未来絵図 ー二人で歩むこれからー
そして、今に至る。テレビそっちのけで料理中の奈々子さんの後ろ姿を眺める。ふいに、LINEの受信音が。
ーあと、10分でつきます!けじめつけれた?ー
宮崎からだ。宮崎が松本さんを引っ張っていったとき、チャンスを作ってくれたのは分かっていた。
もう、言うしかない。
「奈々子さん。」
「まだ、出来ないんだよね。ごめん。」
キッチンに入ってきた俺に申し訳なさそうにいう。
「今、幸せですか?…松本さんと付き合えて。」
「うん、幸せ。……なに、急に。」
俺は奈々子さんとの距離を近づける。自宅のせいか、胸元が広い部屋着に着替えて、無防備に見える。松本さんと身長があまり変わらない俺と長身じゃない奈々子さん。
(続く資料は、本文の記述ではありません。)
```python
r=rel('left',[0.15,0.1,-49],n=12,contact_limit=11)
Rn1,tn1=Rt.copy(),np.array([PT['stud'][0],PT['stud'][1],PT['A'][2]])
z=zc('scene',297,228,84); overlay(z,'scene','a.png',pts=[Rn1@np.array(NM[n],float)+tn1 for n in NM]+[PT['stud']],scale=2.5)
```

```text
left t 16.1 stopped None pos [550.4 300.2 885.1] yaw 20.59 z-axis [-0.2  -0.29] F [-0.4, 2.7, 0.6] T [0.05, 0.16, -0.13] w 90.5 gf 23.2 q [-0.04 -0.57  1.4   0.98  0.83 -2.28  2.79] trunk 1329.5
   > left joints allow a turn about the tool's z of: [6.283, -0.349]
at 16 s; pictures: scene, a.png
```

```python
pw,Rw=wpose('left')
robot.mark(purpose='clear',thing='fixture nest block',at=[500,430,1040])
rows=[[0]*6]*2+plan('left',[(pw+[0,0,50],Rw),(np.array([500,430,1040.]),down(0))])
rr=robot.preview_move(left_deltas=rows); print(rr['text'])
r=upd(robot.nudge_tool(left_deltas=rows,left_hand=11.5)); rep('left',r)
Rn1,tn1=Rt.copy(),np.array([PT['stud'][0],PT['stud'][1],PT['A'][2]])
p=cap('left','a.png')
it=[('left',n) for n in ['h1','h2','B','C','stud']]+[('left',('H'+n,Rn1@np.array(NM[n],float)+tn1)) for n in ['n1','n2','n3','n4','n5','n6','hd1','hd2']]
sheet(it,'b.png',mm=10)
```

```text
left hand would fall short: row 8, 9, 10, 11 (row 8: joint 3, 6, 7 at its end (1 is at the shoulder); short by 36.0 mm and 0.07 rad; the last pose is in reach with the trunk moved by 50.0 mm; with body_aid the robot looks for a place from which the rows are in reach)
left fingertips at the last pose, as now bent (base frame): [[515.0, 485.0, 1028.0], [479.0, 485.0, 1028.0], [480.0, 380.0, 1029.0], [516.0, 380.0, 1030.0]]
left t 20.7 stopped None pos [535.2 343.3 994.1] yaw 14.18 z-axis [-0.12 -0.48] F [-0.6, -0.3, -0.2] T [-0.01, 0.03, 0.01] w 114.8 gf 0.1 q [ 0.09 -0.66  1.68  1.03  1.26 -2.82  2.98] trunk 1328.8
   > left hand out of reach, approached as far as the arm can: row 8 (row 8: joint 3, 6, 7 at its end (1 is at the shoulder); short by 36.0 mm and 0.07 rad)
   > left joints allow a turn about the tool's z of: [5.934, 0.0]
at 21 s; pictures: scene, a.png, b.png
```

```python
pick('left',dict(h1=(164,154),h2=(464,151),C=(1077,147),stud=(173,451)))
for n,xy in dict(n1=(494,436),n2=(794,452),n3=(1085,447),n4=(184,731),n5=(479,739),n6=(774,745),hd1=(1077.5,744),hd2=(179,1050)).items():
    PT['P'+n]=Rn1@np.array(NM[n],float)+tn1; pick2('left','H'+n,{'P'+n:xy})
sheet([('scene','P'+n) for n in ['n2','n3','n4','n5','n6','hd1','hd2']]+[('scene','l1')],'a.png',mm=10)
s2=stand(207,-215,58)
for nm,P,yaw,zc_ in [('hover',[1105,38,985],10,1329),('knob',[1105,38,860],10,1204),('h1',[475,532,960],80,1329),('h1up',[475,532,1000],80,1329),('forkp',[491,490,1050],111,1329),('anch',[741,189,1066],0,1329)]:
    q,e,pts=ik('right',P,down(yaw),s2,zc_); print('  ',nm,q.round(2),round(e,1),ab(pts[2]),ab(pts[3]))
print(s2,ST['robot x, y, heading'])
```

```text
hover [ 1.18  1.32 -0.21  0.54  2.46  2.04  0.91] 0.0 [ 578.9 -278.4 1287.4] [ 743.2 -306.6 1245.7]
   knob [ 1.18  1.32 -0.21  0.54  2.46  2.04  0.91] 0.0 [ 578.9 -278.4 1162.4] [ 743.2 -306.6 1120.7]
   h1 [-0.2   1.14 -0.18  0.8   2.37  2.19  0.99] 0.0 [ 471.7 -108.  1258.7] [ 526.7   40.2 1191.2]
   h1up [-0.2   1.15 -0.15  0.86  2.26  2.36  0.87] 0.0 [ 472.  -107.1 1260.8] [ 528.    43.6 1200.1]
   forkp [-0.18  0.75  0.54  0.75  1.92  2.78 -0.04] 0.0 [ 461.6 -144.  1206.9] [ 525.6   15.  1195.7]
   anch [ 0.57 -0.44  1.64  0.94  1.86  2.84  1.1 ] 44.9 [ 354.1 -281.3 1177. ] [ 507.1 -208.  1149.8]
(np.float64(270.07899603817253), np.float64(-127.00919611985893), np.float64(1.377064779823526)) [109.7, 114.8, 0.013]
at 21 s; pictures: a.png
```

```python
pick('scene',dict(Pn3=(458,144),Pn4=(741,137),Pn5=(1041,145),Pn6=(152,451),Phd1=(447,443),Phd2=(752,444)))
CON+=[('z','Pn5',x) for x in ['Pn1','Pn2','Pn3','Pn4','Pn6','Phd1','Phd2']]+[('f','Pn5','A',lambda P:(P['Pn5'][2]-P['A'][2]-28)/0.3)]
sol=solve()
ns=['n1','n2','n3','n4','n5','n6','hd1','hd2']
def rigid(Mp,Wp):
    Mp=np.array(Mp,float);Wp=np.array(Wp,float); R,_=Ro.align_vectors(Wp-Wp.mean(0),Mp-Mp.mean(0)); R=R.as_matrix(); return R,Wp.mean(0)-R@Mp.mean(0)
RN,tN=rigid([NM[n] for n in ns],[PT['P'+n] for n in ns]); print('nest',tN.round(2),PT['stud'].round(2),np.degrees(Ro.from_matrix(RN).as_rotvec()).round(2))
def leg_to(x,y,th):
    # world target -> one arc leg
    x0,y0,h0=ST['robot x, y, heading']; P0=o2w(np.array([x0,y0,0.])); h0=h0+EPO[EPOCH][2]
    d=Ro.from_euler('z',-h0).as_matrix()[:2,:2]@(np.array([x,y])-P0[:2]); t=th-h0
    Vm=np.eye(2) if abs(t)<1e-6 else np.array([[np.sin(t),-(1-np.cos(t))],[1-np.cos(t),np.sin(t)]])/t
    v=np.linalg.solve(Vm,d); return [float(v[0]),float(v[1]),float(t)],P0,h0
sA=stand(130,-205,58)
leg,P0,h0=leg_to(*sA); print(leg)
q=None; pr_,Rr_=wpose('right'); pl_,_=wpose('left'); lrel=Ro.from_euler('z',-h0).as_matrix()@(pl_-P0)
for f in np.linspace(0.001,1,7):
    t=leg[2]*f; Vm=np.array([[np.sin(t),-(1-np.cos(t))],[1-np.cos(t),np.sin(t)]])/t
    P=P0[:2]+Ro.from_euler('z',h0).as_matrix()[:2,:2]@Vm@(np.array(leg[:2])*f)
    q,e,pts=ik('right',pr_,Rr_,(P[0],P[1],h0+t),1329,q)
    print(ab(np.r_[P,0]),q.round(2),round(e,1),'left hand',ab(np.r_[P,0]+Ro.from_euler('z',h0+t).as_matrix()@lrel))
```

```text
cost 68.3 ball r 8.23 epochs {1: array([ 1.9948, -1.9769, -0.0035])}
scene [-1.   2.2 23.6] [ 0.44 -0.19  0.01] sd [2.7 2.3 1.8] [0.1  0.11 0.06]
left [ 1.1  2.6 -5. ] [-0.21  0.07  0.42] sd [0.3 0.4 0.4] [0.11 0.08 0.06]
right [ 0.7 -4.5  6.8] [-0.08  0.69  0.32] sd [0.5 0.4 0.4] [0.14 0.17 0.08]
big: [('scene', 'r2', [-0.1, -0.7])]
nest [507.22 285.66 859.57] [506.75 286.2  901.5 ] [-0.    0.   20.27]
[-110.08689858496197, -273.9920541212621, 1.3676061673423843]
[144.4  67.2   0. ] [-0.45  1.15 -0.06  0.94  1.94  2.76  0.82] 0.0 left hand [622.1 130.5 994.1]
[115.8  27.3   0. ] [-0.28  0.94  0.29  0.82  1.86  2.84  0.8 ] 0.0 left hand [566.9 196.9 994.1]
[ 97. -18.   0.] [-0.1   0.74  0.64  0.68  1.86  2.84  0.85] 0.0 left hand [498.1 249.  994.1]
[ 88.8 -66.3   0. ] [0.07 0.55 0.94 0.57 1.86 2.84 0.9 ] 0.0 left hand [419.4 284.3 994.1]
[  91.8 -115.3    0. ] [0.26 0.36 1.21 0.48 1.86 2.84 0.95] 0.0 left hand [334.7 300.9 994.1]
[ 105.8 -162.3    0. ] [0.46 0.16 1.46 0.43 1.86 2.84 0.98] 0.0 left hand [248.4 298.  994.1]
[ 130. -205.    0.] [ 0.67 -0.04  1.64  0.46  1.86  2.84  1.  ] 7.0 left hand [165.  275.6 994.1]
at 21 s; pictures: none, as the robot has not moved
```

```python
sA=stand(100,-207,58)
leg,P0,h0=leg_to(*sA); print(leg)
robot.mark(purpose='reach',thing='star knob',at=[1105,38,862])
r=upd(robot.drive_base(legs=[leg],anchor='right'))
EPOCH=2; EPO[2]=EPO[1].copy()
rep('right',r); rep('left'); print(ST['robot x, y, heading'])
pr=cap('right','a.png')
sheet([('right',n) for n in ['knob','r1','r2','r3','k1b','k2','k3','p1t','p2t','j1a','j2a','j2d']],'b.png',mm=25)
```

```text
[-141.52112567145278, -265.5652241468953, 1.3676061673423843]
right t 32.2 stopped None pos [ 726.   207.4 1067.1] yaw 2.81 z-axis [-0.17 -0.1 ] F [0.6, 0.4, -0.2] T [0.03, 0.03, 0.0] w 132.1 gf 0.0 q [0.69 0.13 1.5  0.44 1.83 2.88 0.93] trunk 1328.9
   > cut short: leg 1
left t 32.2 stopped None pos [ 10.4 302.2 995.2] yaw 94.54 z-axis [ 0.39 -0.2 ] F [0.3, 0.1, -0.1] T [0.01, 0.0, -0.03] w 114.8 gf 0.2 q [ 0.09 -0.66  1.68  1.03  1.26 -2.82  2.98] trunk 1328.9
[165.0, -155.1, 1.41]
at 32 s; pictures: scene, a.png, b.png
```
ふと、胸の谷間が見えて、そこにも赤いしるしを見つけた。そんな、恋人の一時が垣間見え、妬いてしまう。
「好きです。」
「…えっ。」
「気が付いたのは最近なんです。でも、入社する前から好きだったと思います。」
「隼くん。」
「松本さんがいるのも、俺を、なんとも思ってないのも分かってます。」
「……。」
「自分が先に進めないんです。」
しばらく沈黙が続く。すごい長い沈黙に感じられる。
「隼くん。」
ふいに、まっすぐ見つめられ、ドキッとしてしまう。
「ありがとう。松本さんを好きな気持ちは、これからも変わらない。隼くんには、たくさん助けてもらったし、支えてもらった。ひどいことを言ってしまうかもしれないけど。私を支えてくれたように、ゲストハウスでは、松本さんを支えてほしいと思う。私、隼くんは、最高のジョブパートナーと思ってる。これから先も、こんなに仕事する上でわかり会える人はいない。でも、恋人としては無理なの。ごめんね。」
フラれるのは分かってた。はっきりと言ってくれて良かった。つらい、でも、最高のジョブパートナーと言ってくれて嬉しかった。
「奈々子さん。松本さんからハグの許しはもらってるです。最後に抱き締めていい?」
奈々子さんは微笑んで"いいよ。"と、頷いてくれた。